Minggu, 12 Oktober 2008

Ketika Cinta Kadaluarsa


Percayakah kamu segala sesuatu yang bertebaran di atas dunia ini punya batas kadarluarsa. Entah itu benda-benda seperti susu kaleng, roti hingga rasa cinta. Orang lain boleh tidak sepakat dengan pendapat saya, tetapi itulah pemandangan yang saya saksikan selama dua puluh tiga tahun hidup di bumi.

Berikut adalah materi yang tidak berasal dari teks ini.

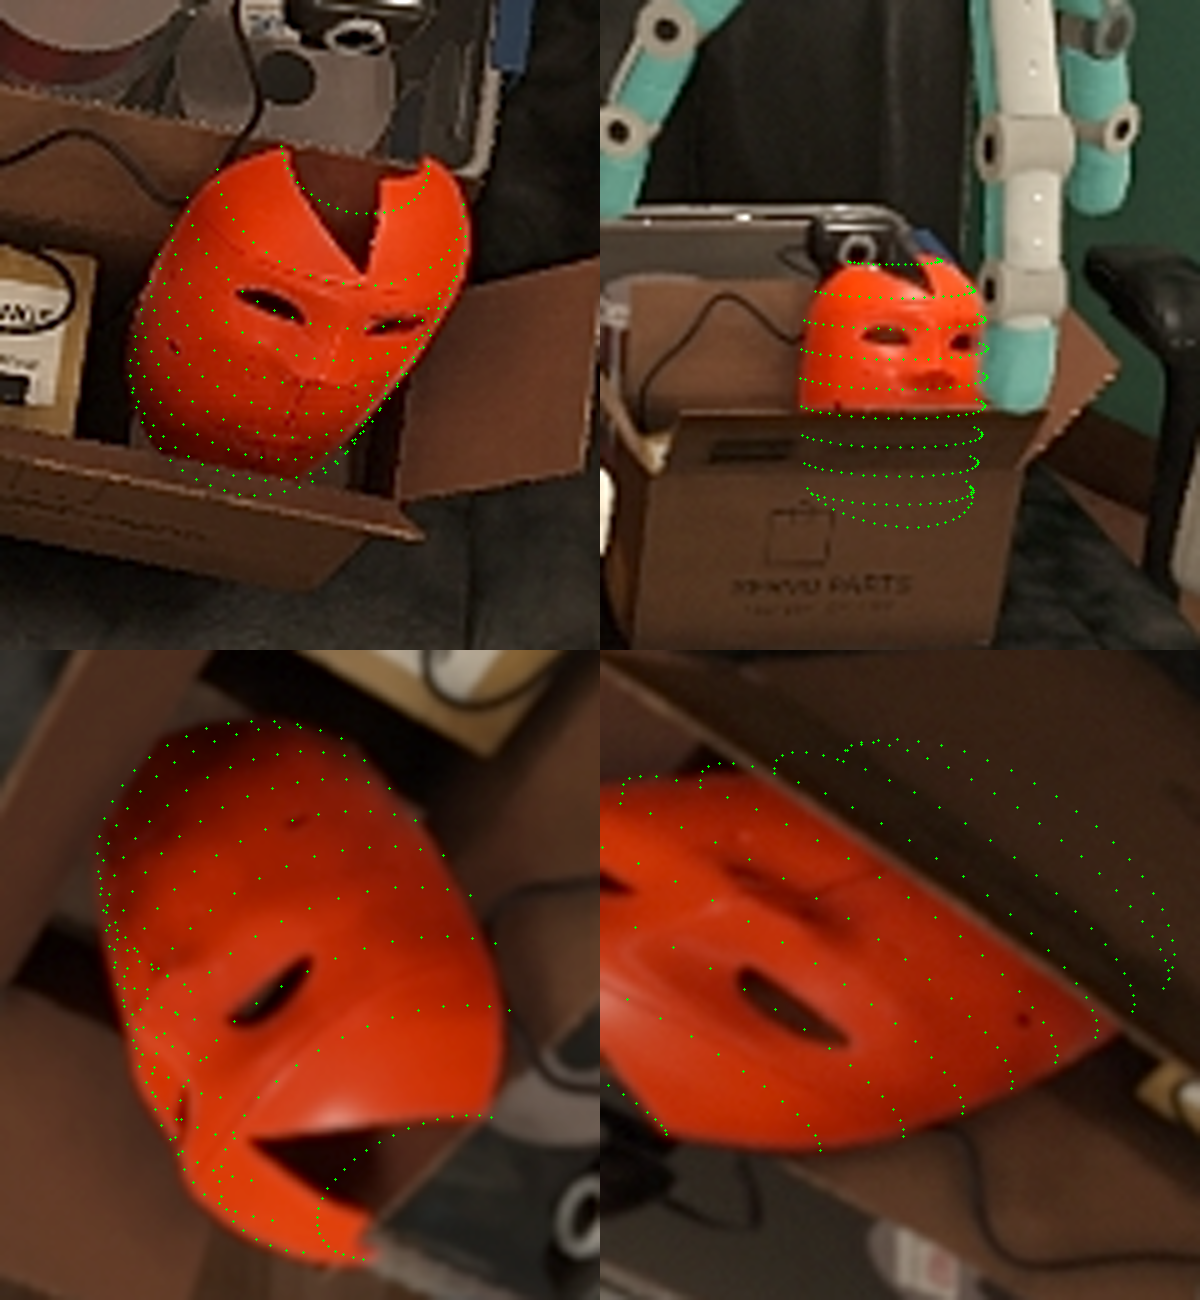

Hampir seperempat abad ibu dan ayah saya hidup bersama. Tentulah asal muasal kebersamaan itu adalah cinta. Tetapi seiring berjalannya roda kehidupan, saya melihat cinta yang terjalin diantara mereka mulai pudar, hilang untuk kemudian bertransformasi menjadi rasa sayang dan saling membutuhkan.

Saya dan pacar saya memutuskan untuk berpisah pekan lalu. Ini perpisahan yang kesekian bagi kami setelah puluhan kali putus nyambung selama dua tahun. Tak seperti yang dulu-dulu saya tidak merasa sakit pada perpisahan kali ini.

Mungkin ada rasa kesal yang menyelimuti, tapi saya rasa itu lumrah. Kami pernah berjalan bersama selama 720 hari dan sudah semestinya ada perasaan hampa yang bergelayut ketika kebersamaan itu harus diakhiri.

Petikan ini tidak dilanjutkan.